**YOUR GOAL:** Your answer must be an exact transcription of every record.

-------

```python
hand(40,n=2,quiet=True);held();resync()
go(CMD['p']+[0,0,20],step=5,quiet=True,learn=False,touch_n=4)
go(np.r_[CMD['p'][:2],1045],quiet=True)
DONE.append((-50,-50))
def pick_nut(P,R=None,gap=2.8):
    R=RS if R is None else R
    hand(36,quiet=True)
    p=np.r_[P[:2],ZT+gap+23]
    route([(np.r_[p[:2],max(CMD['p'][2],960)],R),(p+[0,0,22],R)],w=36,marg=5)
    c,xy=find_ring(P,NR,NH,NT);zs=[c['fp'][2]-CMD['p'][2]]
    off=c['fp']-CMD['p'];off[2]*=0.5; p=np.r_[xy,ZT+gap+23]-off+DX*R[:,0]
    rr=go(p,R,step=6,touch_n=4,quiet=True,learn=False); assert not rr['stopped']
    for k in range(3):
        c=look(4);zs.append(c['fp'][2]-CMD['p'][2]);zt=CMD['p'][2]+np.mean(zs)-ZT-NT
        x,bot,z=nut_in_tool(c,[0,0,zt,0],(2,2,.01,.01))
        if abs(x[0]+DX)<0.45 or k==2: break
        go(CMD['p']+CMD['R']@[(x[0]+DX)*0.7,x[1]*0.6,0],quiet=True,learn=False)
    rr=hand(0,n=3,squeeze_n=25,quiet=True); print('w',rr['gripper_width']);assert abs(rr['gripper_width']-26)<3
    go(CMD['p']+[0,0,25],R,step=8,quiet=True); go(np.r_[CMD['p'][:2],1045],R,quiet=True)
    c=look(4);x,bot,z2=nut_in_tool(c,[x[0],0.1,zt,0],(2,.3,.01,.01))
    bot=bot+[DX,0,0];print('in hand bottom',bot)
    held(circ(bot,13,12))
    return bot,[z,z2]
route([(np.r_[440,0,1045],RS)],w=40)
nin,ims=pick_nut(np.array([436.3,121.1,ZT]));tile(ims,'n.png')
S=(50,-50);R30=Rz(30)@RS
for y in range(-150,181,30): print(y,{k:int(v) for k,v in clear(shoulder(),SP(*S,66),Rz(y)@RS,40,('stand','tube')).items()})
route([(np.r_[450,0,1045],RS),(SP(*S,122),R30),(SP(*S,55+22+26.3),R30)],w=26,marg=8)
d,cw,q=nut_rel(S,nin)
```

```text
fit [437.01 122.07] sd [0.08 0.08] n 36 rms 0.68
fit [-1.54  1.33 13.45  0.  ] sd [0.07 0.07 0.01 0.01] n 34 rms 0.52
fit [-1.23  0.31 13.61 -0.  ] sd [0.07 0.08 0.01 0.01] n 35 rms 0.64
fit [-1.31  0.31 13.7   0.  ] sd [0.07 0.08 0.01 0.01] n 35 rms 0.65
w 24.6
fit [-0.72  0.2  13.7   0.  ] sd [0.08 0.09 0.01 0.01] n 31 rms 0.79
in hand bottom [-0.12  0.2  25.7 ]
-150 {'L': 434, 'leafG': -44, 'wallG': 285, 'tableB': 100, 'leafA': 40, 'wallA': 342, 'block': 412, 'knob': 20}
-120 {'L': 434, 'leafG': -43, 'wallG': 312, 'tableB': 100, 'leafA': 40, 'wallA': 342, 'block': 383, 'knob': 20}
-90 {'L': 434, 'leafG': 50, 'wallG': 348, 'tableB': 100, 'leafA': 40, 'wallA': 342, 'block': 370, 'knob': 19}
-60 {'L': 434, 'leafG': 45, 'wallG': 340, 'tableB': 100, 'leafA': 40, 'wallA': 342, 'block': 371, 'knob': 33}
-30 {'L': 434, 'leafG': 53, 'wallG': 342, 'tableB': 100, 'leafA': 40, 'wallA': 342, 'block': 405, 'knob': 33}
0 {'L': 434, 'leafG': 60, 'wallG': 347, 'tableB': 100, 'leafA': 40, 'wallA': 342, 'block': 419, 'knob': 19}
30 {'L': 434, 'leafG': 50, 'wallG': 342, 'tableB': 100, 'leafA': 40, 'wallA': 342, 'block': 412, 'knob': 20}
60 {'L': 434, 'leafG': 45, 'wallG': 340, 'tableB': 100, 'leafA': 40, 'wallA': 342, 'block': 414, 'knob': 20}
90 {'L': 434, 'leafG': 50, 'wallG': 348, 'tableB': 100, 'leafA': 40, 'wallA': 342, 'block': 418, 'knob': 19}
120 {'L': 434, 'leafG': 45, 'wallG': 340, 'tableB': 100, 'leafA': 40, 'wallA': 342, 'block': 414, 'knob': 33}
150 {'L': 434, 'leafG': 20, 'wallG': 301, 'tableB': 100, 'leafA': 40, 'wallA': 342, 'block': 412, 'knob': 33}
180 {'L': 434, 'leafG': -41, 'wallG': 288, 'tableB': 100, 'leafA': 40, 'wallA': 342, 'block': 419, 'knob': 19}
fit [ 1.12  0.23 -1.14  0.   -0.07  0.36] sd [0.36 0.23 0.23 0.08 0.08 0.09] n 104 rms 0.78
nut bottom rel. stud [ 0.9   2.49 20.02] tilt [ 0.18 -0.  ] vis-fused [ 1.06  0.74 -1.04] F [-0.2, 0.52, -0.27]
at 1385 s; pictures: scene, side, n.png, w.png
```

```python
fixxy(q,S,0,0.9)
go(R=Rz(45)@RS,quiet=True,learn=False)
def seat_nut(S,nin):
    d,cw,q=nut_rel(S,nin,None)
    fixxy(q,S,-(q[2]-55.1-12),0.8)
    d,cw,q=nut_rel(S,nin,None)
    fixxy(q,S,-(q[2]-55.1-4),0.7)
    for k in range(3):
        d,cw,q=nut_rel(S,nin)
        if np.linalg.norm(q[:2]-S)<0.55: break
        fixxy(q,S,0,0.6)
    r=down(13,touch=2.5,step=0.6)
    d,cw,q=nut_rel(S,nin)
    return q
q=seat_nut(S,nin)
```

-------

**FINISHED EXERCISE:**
```python
hand(40,n=2,quiet=True);held();resync()
go(CMD['p']+[0,0,20],step=5,quiet=True,learn=False,touch_n=4)
go(np.r_[CMD['p'][:2],1045],quiet=True)
DONE.append((-50,-50))
def pick_nut(P,R=None,gap=2.8):
    R=RS if R is None else R
    hand(36,quiet=True)
    p=np.r_[P[:2],ZT+gap+23]
    route([(np.r_[p[:2],max(CMD['p'][2],960)],R),(p+[0,0,22],R)],w=36,marg=5)
    c,xy=find_ring(P,NR,NH,NT);zs=[c['fp'][2]-CMD['p'][2]]
    off=c['fp']-CMD['p'];off[2]*=0.5; p=np.r_[xy,ZT+gap+23]-off+DX*R[:,0]
    rr=go(p,R,step=6,touch_n=4,quiet=True,learn=False); assert not rr['stopped']
    for k in range(3):
        c=look(4);zs.append(c['fp'][2]-CMD['p'][2]);zt=CMD['p'][2]+np.mean(zs)-ZT-NT
        x,bot,z=nut_in_tool(c,[0,0,zt,0],(2,2,.01,.01))
        if abs(x[0]+DX)<0.45 or k==2: break
        go(CMD['p']+CMD['R']@[(x[0]+DX)*0.7,x[1]*0.6,0],quiet=True,learn=False)
    rr=hand(0,n=3,squeeze_n=25,quiet=True); print('w',rr['gripper_width']);assert abs(rr['gripper_width']-26)<3
    go(CMD['p']+[0,0,25],R,step=8,quiet=True); go(np.r_[CMD['p'][:2],1045],R,quiet=True)
    c=look(4);x,bot,z2=nut_in_tool(c,[x[0],0.1,zt,0],(2,.3,.01,.01))
    bot=bot+[DX,0,0];print('in hand bottom',bot)
    held(circ(bot,13,12))
    return bot,[z,z2]
route([(np.r_[440,0,1045],RS)],w=40)
nin,ims=pick_nut(np.array([436.3,121.1,ZT]));tile(ims,'n.png')
S=(50,-50);R30=Rz(30)@RS
for y in range(-150,181,30): print(y,{k:int(v) for k,v in clear(shoulder(),SP(*S,66),Rz(y)@RS,40,('stand','tube')).items()})
route([(np.r_[450,0,1045],RS),(SP(*S,122),R30),(SP(*S,55+22+26.3),R30)],w=26,marg=8)
d,cw,q=nut_rel(S,nin)
```

```text
fit [437.01 122.07] sd [0.08 0.08] n 36 rms 0.68
fit [-1.54  1.33 13.45  0.  ] sd [0.07 0.07 0.01 0.01] n 34 rms 0.52
fit [-1.23  0.31 13.61 -0.  ] sd [0.07 0.08 0.01 0.01] n 35 rms 0.64
fit [-1.31  0.31 13.7   0.  ] sd [0.07 0.08 0.01 0.01] n 35 rms 0.65
w 24.6
fit [-0.72  0.2  13.7   0.  ] sd [0.08 0.09 0.01 0.01] n 31 rms 0.79
in hand bottom [-0.12  0.2  25.7 ]
-150 {'L': 434, 'leafG': -44, 'wallG': 285, 'tableB': 100, 'leafA': 40, 'wallA': 342, 'block': 412, 'knob': 20}
-120 {'L': 434, 'leafG': -43, 'wallG': 312, 'tableB': 100, 'leafA': 40, 'wallA': 342, 'block': 383, 'knob': 20}
-90 {'L': 434, 'leafG': 50, 'wallG': 348, 'tableB': 100, 'leafA': 40, 'wallA': 342, 'block': 370, 'knob': 19}
-60 {'L': 434, 'leafG': 45, 'wallG': 340, 'tableB': 100, 'leafA': 40, 'wallA': 342, 'block': 371, 'knob': 33}
-30 {'L': 434, 'leafG': 53, 'wallG': 342, 'tableB': 100, 'leafA': 40, 'wallA': 342, 'block': 405, 'knob': 33}
0 {'L': 434, 'leafG': 60, 'wallG': 347, 'tableB': 100, 'leafA': 40, 'wallA': 342, 'block': 419, 'knob': 19}
30 {'L': 434, 'leafG': 50, 'wallG': 342, 'tableB': 100, 'leafA': 40, 'wallA': 342, 'block': 412, 'knob': 20}
60 {'L': 434, 'leafG': 45, 'wallG': 340, 'tableB': 100, 'leafA': 40, 'wallA': 342, 'block': 414, 'knob': 20}
90 {'L': 434, 'leafG': 50, 'wallG': 348, 'tableB': 100, 'leafA': 40, 'wallA': 342, 'block': 418, 'knob': 19}
120 {'L': 434, 'leafG': 45, 'wallG': 340, 'tableB': 100, 'leafA': 40, 'wallA': 342, 'block': 414, 'knob': 33}
150 {'L': 434, 'leafG': 20, 'wallG': 301, 'tableB': 100, 'leafA': 40, 'wallA': 342, 'block': 412, 'knob': 33}
180 {'L': 434, 'leafG': -41, 'wallG': 288, 'tableB': 100, 'leafA': 40, 'wallA': 342, 'block': 419, 'knob': 19}
fit [ 1.12  0.23 -1.14  0.   -0.07  0.36] sd [0.36 0.23 0.23 0.08 0.08 0.09] n 104 rms 0.78
nut bottom rel. stud [ 0.9   2.49 20.02] tilt [ 0.18 -0.  ] vis-fused [ 1.06  0.74 -1.04] F [-0.2, 0.52, -0.27]
at 1385 s; pictures: scene, side, n.png, w.png
```

```python
fixxy(q,S,0,0.9)
go(R=Rz(45)@RS,quiet=True,learn=False)
def seat_nut(S,nin):
    d,cw,q=nut_rel(S,nin,None)
    fixxy(q,S,-(q[2]-55.1-12),0.8)
    d,cw,q=nut_rel(S,nin,None)
    fixxy(q,S,-(q[2]-55.1-4),0.7)
    for k in range(3):
        d,cw,q=nut_rel(S,nin)
        if np.linalg.norm(q[:2]-S)<0.55: break
        fixxy(q,S,0,0.6)
    r=down(13,touch=2.5,step=0.6)
    d,cw,q=nut_rel(S,nin)
    return q
q=seat_nut(S,nin)
```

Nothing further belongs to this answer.